Public sector organisations must also audit their website, publish an accessibility statement and review it regularly. This statement tells users:
- how accessible the site or app is
- about any inaccessible parts of the website or app
- how they can get alternatives to content that’s not accessible
- who to contact to report accessibility issues
Accessibility in the public sector means making your content and design clear and simple enough so most people can use it without needing to adapt it, while supporting those who do.
Making the Met Office website more accessible
Beginning my first ever client project at Made Tech, it was great to feel like a key member in a truly multidisciplinary team. Working closely with others who have skills in programming, project management, user research and content design; learning was a daily occurrence.
I hadn’t worked on an agile project before and the initial sprint felt difficult to navigate as I adjusted to the new ceremonies, processes and language involved. My team was patient, understanding and supportive. As I became used to the agile methodology, I started to understand its benefits. Of these, there were plenty of opportunities to discuss our work, figure out how complex tasks were and discuss together how long they would take.

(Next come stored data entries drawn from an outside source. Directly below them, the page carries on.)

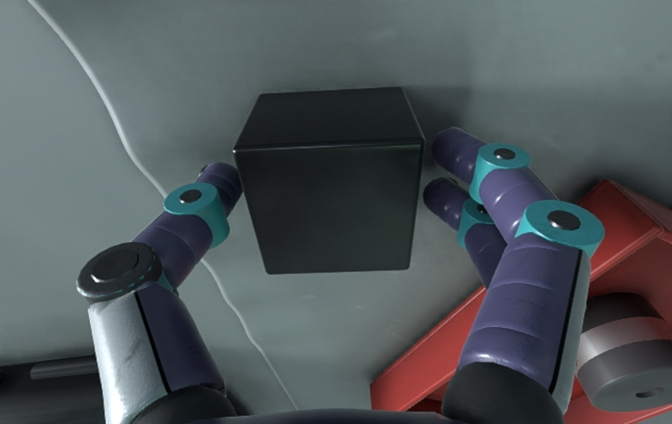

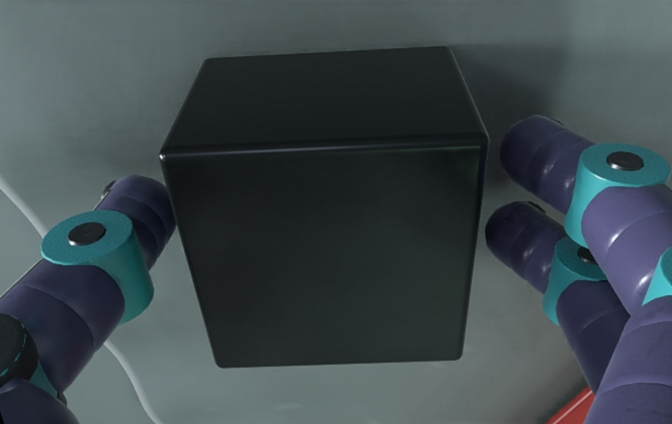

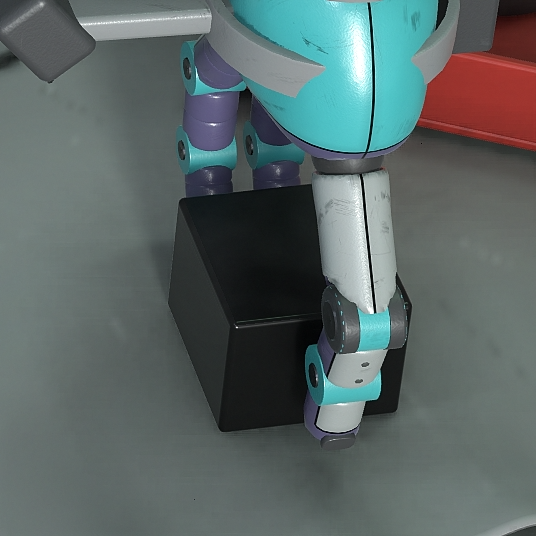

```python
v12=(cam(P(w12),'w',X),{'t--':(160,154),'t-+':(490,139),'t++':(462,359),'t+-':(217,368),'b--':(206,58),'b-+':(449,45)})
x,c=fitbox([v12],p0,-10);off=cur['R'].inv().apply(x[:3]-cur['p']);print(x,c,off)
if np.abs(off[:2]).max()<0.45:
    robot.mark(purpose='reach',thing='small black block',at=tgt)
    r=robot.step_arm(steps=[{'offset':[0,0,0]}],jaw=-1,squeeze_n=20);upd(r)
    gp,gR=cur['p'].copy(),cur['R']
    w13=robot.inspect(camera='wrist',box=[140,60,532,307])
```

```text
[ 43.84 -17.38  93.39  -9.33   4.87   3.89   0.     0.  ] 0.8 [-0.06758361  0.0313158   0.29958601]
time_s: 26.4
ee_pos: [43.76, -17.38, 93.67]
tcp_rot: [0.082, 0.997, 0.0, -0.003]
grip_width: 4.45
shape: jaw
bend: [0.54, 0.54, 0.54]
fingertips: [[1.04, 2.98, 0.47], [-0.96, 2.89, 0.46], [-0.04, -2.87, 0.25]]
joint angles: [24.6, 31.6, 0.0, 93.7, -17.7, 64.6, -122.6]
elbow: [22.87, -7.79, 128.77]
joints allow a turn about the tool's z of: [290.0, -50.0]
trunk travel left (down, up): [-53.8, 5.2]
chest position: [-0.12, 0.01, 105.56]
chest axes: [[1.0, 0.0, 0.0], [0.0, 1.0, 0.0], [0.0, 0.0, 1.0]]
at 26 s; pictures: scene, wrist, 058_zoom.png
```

Getting stuck into all things accessibility I was able to work closely with the Met Office team. I helped solve some accessibility challenges with their website content that included:
- page titles which didn’t accurately describe the content
- lack of headings within articles which created large blocks of text, making the page difficult to read
- images without alt text (a description of the image) meaning users unable to see visual content couldn’t use this information
We helped make these parts more accessible by:
- creating new page titles that describes content of the page – helping users decide whether that content is relevant to them
- dividing pages into easy to read sections with descriptive headings
- adding alt text to images to help screen reader users understand images – this also helps those who need to use settings which turn off visual images and can improve search engine optimisation (SEO)
The wider team are also working on a content strategy to upskill those creating content for the Met Office in accessibility. This means any future content or edits are created with accessibility in mind from the very start.
The value our work is going to add to not only the Met Office but those who use their services is clear. And it felt good to be part of something that’s improving inclusivity in the public sector.
Looking to the future
Reflecting on my first piece of user-centred design work I had a great experience. I was empowered to take responsibility from the very start and during collaborative discussions the sense of autonomy was clear. I had opportunities to recognise new areas of work where greater clarity and consistency within the content might improve the user experience while helping the client meet their goals.
On my first ever project, working with a great client, having a clear culture around collaboration and agile principles has really supported my development as a content designer. I’m looking forward to continuing to grow my skills , knowledge of content design and accessibility and working on sustainability and climate projects I’m passionate about.